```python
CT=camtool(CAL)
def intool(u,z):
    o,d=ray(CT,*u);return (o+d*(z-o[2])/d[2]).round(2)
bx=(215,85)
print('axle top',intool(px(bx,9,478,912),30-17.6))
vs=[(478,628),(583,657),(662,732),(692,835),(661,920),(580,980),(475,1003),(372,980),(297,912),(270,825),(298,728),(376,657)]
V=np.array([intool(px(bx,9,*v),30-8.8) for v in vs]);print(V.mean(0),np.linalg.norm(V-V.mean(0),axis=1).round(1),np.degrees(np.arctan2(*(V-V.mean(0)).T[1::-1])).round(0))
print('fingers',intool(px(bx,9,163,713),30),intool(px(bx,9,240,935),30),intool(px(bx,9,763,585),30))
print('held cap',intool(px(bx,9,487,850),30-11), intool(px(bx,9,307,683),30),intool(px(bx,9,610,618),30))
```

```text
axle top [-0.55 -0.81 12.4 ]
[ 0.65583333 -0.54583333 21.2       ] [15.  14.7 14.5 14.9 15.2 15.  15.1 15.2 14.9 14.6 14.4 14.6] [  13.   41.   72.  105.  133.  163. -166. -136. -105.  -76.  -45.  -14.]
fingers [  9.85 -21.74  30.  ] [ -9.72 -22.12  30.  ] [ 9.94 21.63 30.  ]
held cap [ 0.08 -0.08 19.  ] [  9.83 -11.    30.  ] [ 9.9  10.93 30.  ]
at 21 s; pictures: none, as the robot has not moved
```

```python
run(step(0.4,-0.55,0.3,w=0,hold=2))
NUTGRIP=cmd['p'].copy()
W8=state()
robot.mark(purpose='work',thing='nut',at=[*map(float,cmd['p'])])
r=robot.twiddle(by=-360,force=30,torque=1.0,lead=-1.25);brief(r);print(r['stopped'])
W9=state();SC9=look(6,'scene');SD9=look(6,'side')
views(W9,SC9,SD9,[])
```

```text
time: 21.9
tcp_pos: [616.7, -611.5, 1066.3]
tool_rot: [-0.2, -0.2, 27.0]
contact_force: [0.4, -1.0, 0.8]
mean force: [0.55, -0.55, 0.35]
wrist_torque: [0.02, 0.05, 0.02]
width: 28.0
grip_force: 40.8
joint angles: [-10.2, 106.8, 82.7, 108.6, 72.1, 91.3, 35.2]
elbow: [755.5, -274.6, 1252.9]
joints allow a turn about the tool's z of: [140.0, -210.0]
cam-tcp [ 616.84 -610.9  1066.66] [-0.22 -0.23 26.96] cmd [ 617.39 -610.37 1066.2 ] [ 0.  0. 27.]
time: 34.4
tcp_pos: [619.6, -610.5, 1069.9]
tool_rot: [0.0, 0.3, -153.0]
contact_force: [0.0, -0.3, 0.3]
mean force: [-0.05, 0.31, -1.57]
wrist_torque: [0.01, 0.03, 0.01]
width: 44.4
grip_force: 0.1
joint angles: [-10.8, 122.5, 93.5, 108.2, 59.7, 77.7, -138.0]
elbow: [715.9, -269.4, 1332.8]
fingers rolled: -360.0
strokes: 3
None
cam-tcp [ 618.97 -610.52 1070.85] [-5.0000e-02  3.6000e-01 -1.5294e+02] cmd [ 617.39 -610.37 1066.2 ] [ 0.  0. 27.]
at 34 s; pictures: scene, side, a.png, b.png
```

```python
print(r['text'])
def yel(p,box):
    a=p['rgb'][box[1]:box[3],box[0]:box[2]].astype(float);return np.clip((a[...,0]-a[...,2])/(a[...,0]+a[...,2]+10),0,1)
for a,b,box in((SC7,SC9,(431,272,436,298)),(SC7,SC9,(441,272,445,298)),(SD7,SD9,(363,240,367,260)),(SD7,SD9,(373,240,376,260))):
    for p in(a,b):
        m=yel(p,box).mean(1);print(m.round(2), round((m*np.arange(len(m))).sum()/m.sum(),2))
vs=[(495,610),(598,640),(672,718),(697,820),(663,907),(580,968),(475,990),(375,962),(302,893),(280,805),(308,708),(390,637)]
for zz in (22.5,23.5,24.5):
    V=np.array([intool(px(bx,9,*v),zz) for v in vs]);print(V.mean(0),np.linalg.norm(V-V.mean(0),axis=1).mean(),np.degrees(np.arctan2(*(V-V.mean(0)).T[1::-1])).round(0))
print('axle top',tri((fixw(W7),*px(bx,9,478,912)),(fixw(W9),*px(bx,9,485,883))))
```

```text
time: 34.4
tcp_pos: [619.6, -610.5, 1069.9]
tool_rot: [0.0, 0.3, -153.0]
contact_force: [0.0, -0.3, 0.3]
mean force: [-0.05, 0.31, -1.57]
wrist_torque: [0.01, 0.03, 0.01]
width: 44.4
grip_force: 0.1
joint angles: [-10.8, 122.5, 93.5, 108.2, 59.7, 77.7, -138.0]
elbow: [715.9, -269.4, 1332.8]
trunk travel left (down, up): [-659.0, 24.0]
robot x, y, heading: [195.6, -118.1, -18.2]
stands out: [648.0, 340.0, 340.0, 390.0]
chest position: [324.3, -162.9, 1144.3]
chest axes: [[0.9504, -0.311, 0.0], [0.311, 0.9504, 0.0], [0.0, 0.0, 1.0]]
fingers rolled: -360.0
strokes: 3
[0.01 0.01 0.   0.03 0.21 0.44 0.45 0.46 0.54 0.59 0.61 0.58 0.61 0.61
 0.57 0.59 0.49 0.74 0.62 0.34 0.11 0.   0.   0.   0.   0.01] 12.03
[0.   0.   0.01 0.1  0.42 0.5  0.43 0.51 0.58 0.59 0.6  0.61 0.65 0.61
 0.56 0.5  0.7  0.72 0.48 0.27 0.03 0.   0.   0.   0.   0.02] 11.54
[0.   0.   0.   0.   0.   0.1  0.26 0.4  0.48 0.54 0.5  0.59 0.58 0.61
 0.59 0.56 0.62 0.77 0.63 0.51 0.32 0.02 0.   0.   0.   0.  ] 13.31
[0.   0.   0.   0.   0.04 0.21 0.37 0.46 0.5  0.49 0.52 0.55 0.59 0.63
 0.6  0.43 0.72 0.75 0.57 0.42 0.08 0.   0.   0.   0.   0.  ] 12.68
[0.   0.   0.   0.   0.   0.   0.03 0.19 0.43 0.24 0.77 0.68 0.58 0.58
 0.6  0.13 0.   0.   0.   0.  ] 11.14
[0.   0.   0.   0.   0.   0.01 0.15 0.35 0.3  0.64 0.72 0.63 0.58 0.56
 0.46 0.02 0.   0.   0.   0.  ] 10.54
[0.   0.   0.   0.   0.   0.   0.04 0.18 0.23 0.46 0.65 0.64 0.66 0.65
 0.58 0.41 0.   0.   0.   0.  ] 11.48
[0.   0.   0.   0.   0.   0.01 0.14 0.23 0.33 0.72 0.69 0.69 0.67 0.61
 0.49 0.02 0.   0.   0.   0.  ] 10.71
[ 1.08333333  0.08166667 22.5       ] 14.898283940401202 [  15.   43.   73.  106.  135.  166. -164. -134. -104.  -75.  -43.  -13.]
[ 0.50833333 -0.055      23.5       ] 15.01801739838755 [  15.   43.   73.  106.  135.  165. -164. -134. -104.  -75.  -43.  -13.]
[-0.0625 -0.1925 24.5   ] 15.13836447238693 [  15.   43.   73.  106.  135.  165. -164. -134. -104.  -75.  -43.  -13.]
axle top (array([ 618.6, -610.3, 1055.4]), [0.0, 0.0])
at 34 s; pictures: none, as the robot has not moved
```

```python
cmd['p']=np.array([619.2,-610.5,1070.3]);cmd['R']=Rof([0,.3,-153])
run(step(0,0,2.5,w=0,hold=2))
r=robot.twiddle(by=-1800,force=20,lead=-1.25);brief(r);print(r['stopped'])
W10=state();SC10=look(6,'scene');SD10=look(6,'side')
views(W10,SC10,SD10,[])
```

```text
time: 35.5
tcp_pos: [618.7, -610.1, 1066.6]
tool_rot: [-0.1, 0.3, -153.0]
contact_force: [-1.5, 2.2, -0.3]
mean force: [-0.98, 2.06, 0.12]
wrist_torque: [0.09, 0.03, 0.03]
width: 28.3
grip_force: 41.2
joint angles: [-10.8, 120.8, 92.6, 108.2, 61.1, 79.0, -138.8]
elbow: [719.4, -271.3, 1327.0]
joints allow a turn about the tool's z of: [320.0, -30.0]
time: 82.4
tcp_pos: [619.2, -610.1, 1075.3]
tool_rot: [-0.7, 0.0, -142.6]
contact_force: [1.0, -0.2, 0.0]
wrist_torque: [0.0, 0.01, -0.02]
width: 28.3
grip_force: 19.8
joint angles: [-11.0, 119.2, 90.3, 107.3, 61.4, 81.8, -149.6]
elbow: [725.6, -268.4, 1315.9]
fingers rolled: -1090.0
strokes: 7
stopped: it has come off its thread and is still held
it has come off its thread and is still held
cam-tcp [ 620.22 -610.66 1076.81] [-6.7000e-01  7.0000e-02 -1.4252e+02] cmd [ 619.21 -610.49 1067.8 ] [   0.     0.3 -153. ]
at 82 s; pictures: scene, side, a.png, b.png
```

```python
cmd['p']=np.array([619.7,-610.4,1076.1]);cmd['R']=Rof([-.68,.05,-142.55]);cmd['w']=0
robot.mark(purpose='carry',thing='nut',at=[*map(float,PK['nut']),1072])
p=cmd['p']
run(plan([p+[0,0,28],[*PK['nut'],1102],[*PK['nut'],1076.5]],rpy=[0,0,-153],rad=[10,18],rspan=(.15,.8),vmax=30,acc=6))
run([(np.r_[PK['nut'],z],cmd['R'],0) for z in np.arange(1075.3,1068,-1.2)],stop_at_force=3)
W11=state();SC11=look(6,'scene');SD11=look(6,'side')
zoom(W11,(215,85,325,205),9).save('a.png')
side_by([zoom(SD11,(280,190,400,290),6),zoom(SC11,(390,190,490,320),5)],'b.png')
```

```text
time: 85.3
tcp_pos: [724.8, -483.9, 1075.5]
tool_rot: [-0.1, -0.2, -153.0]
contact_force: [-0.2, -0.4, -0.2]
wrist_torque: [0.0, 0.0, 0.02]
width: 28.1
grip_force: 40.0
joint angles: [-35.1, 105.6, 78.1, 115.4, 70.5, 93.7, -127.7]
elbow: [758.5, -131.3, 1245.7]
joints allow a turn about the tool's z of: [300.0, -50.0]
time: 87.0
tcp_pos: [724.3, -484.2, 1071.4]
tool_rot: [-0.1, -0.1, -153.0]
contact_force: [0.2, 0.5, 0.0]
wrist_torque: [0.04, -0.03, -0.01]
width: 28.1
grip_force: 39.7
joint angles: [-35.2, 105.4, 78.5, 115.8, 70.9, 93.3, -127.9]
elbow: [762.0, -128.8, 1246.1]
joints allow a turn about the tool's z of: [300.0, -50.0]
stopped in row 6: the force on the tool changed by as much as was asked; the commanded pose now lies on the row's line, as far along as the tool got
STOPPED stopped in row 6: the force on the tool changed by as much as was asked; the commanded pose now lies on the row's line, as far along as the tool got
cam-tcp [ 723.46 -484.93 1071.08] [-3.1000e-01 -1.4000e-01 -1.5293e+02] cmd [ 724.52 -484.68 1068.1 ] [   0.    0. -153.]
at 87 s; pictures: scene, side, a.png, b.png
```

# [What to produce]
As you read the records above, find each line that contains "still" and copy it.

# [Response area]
stopped: it has come off its thread and is still held
it has come off its thread and is still held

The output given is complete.